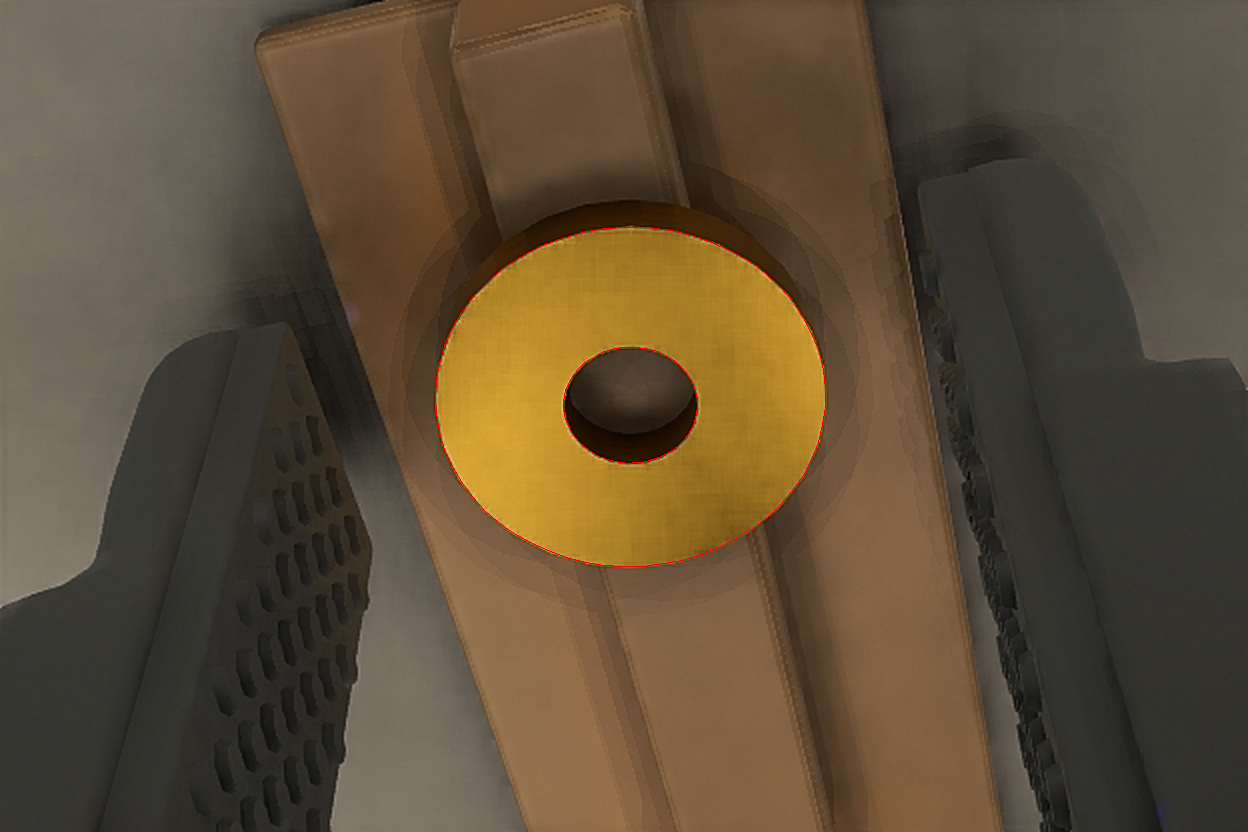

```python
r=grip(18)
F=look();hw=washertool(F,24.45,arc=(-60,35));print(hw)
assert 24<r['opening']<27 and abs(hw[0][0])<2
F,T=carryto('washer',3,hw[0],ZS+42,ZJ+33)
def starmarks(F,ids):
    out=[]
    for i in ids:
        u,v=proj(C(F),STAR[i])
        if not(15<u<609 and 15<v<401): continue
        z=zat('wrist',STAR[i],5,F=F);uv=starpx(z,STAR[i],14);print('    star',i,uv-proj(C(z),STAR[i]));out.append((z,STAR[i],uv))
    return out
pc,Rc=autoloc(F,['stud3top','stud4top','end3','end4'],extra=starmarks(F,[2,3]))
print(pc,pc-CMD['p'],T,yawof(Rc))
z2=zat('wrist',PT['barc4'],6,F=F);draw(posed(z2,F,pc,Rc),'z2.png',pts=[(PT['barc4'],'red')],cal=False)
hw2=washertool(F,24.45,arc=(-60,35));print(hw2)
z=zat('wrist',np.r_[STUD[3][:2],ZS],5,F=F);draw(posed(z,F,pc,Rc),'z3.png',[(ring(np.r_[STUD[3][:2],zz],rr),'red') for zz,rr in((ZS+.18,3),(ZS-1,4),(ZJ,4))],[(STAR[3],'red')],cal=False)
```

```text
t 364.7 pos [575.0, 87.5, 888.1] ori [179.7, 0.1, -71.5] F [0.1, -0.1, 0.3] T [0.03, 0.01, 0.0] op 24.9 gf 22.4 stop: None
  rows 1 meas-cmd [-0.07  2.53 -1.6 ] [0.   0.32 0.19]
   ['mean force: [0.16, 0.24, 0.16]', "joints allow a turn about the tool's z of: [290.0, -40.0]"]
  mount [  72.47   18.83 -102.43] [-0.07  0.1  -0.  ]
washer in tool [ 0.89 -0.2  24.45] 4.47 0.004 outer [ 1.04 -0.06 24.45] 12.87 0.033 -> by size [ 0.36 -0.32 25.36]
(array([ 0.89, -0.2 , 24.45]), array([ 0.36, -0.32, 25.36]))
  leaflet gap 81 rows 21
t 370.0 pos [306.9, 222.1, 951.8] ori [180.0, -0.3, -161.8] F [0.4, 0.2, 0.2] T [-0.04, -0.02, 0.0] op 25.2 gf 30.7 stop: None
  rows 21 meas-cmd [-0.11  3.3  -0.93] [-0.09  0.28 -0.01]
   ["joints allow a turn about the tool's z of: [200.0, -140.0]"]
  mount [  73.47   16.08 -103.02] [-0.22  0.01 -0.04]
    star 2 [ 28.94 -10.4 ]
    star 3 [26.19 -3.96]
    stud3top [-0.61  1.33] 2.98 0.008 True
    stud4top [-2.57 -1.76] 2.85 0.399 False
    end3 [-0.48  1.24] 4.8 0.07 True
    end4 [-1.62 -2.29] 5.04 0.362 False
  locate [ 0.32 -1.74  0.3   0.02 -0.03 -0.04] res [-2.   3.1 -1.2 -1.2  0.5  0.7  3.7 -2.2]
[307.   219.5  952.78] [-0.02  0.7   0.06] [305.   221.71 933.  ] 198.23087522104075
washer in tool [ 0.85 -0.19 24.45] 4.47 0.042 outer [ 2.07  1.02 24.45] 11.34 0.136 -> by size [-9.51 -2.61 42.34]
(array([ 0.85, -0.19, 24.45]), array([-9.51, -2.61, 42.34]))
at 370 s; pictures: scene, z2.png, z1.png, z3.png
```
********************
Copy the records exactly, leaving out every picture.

```python
r=grip(18)
F=look();hw=washertool(F,24.45,arc=(-60,35));print(hw)
assert 24<r['opening']<27 and abs(hw[0][0])<2
F,T=carryto('washer',3,hw[0],ZS+42,ZJ+33)
def starmarks(F,ids):
    out=[]
    for i in ids:
        u,v=proj(C(F),STAR[i])
        if not(15<u<609 and 15<v<401): continue
        z=zat('wrist',STAR[i],5,F=F);uv=starpx(z,STAR[i],14);print('    star',i,uv-proj(C(z),STAR[i]));out.append((z,STAR[i],uv))
    return out
pc,Rc=autoloc(F,['stud3top','stud4top','end3','end4'],extra=starmarks(F,[2,3]))
print(pc,pc-CMD['p'],T,yawof(Rc))
z2=zat('wrist',PT['barc4'],6,F=F);draw(posed(z2,F,pc,Rc),'z2.png',pts=[(PT['barc4'],'red')],cal=False)
hw2=washertool(F,24.45,arc=(-60,35));print(hw2)
z=zat('wrist',np.r_[STUD[3][:2],ZS],5,F=F);draw(posed(z,F,pc,Rc),'z3.png',[(ring(np.r_[STUD[3][:2],zz],rr),'red') for zz,rr in((ZS+.18,3),(ZS-1,4),(ZJ,4))],[(STAR[3],'red')],cal=False)
```

```text
t 364.7 pos [575.0, 87.5, 888.1] ori [179.7, 0.1, -71.5] F [0.1, -0.1, 0.3] T [0.03, 0.01, 0.0] op 24.9 gf 22.4 stop: None
  rows 1 meas-cmd [-0.07  2.53 -1.6 ] [0.   0.32 0.19]
   ['mean force: [0.16, 0.24, 0.16]', "joints allow a turn about the tool's z of: [290.0, -40.0]"]
  mount [  72.47   18.83 -102.43] [-0.07  0.1  -0.  ]
washer in tool [ 0.89 -0.2  24.45] 4.47 0.004 outer [ 1.04 -0.06 24.45] 12.87 0.033 -> by size [ 0.36 -0.32 25.36]
(array([ 0.89, -0.2 , 24.45]), array([ 0.36, -0.32, 25.36]))
  leaflet gap 81 rows 21
t 370.0 pos [306.9, 222.1, 951.8] ori [180.0, -0.3, -161.8] F [0.4, 0.2, 0.2] T [-0.04, -0.02, 0.0] op 25.2 gf 30.7 stop: None
  rows 21 meas-cmd [-0.11  3.3  -0.93] [-0.09  0.28 -0.01]
   ["joints allow a turn about the tool's z of: [200.0, -140.0]"]
  mount [  73.47   16.08 -103.02] [-0.22  0.01 -0.04]
    star 2 [ 28.94 -10.4 ]
    star 3 [26.19 -3.96]
    stud3top [-0.61  1.33] 2.98 0.008 True
    stud4top [-2.57 -1.76] 2.85 0.399 False
    end3 [-0.48  1.24] 4.8 0.07 True
    end4 [-1.62 -2.29] 5.04 0.362 False
  locate [ 0.32 -1.74  0.3   0.02 -0.03 -0.04] res [-2.   3.1 -1.2 -1.2  0.5  0.7  3.7 -2.2]
[307.   219.5  952.78] [-0.02  0.7   0.06] [305.   221.71 933.  ] 198.23087522104075
washer in tool [ 0.85 -0.19 24.45] 4.47 0.042 outer [ 2.07  1.02 24.45] 11.34 0.136 -> by size [-9.51 -2.61 42.34]
(array([ 0.85, -0.19, 24.45]), array([-9.51, -2.61, 42.34]))
at 370 s; pictures: scene, z2.png, z1.png, z3.png
```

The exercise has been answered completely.